At a time when many are calling the ISIS crisis unfolding over the Persian Gulf a clash of civilizations between the East and the West she disagrees. “I don't think it is a clash of civilisation between the East and the West. Actually it is a clash between barbarism and humanism, between irrational blind faith and rational logicality, between tradition and innovation, between past and future, between anti-modernism and modernism, between people who value freedom and people who do not,” insists Nasrin who adds, “When faith supercedes humanity, reason and rationality are choked to death. That's what Lajja described and that's what's happening in the Middle East too.”
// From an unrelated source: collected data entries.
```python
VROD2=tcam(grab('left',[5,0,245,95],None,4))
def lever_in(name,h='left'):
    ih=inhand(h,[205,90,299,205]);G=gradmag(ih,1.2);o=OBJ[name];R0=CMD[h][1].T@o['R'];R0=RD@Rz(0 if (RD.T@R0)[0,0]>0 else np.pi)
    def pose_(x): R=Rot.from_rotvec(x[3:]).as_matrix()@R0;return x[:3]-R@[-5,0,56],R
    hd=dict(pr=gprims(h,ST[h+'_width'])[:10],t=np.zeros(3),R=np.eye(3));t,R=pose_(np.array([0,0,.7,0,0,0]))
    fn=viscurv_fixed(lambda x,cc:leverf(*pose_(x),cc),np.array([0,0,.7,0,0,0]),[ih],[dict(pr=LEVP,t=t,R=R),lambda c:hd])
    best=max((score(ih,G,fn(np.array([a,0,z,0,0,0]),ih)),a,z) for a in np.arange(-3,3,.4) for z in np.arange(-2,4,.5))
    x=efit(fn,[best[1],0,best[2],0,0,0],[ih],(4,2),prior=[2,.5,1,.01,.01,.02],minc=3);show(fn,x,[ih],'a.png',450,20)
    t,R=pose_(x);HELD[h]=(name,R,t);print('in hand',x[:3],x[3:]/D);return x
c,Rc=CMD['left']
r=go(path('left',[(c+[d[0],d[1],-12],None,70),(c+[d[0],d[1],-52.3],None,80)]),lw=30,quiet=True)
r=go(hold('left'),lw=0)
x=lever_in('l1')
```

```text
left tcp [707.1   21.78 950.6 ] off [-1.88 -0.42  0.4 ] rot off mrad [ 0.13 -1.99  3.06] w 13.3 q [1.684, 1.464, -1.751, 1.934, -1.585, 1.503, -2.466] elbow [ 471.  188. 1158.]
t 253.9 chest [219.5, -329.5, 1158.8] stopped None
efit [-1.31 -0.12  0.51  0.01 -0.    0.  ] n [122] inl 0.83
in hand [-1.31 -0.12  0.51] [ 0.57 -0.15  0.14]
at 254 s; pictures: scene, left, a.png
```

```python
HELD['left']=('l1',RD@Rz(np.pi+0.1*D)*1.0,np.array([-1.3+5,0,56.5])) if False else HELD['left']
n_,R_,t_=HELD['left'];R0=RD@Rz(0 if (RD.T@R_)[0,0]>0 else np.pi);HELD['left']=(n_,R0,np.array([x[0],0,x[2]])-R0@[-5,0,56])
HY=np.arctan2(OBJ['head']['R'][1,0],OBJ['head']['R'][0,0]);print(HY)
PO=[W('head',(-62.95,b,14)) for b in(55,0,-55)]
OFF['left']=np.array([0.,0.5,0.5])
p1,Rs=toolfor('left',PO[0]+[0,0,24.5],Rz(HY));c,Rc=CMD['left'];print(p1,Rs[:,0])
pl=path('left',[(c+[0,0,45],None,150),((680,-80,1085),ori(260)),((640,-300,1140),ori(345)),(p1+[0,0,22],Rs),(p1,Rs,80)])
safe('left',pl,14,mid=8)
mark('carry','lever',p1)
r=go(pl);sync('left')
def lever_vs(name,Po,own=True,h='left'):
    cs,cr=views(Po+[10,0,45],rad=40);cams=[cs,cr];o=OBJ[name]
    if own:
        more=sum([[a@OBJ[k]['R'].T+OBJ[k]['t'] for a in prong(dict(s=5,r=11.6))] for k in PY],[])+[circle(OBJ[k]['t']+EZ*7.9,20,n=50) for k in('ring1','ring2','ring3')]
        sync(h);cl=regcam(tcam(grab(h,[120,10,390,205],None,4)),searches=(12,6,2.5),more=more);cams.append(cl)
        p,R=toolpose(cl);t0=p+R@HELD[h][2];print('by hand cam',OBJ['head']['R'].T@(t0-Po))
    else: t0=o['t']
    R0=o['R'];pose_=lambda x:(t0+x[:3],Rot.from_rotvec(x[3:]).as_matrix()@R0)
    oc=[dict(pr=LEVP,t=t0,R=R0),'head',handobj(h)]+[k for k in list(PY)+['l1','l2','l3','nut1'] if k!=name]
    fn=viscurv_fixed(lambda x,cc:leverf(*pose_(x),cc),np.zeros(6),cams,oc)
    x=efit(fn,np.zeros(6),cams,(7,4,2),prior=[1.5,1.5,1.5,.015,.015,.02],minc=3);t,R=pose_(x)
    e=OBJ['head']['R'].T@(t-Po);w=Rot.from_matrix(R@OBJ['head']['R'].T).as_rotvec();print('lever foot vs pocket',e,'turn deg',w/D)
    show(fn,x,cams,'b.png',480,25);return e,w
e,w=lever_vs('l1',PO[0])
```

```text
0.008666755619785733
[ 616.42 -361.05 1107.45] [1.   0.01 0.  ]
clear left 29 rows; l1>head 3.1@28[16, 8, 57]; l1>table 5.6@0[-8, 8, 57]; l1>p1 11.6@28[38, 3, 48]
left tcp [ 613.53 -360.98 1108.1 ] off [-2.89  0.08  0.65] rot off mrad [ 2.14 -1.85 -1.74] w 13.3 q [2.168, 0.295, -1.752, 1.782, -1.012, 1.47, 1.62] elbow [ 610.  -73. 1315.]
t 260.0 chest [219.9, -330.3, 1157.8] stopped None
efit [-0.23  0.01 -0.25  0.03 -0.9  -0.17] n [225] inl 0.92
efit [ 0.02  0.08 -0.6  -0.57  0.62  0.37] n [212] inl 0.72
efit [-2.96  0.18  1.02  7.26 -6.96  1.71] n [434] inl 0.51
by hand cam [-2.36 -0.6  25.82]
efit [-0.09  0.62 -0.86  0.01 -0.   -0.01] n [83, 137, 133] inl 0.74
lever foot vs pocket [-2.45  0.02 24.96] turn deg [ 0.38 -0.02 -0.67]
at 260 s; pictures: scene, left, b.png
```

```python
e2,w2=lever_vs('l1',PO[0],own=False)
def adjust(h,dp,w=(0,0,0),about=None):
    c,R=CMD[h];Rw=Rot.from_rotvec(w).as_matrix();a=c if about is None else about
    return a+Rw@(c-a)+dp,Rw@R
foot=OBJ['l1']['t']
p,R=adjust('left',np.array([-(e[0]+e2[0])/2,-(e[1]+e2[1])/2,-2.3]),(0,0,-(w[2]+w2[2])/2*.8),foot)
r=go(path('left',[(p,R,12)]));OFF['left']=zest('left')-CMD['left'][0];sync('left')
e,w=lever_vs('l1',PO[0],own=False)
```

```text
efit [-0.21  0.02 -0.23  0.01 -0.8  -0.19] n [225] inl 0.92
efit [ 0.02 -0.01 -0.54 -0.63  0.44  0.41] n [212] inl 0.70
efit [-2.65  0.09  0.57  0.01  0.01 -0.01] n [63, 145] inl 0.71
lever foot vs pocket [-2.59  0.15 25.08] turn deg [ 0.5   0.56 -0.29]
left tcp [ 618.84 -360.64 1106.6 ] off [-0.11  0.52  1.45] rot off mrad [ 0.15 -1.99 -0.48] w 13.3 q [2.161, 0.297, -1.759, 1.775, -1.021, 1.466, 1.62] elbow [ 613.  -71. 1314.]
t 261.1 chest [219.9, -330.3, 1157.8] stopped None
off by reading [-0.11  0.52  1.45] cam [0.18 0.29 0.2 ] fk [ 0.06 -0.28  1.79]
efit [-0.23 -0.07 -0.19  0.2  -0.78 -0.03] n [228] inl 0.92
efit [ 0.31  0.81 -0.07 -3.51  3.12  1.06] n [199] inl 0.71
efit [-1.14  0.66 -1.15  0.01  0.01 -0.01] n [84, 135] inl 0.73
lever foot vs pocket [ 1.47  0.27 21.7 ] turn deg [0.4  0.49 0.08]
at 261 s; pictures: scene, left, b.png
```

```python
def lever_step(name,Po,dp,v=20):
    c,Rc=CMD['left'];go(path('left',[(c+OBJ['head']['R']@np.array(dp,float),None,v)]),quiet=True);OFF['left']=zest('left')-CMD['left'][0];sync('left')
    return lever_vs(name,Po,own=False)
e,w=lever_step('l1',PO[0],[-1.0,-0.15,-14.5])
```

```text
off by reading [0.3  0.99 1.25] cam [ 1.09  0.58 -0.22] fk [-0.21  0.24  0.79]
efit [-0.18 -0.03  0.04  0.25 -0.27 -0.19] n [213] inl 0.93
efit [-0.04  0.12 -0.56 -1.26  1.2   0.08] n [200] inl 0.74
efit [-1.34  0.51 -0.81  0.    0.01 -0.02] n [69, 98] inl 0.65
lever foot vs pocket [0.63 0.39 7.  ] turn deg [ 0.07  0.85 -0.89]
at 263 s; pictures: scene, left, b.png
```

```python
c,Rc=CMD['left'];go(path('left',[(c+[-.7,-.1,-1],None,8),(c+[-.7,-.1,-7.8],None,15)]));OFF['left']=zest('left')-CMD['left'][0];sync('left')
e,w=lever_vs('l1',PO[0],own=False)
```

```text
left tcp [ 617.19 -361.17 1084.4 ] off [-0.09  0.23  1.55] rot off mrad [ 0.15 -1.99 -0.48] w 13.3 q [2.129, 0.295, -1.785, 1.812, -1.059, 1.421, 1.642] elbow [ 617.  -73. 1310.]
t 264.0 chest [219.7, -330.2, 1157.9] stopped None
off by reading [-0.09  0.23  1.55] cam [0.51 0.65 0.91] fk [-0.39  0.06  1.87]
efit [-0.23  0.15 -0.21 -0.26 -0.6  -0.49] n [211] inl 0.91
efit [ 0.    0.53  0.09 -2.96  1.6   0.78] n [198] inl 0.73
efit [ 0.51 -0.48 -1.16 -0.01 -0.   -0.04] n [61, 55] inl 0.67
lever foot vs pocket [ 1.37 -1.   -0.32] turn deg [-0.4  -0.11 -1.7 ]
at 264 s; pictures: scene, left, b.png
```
Nasrin however admitted she would have written her Lajja differently today. “I would've worked with fewer incidents, written them out more elaborately instead of putting in so many and make it a tighter read.” The author-poet is however clear she wouldn't tone it down. The 52-year-old insists the plight of women hasn't changed. “If anything we find more and more instances of religion being used against women. 20 years after Lajja first came out, religion continues to bring out the irrational in human beings to the fore time and again. I had then said that religion should take a backseat and humanity with all its good values should come to the forefront. Today, I can't stress that enough.”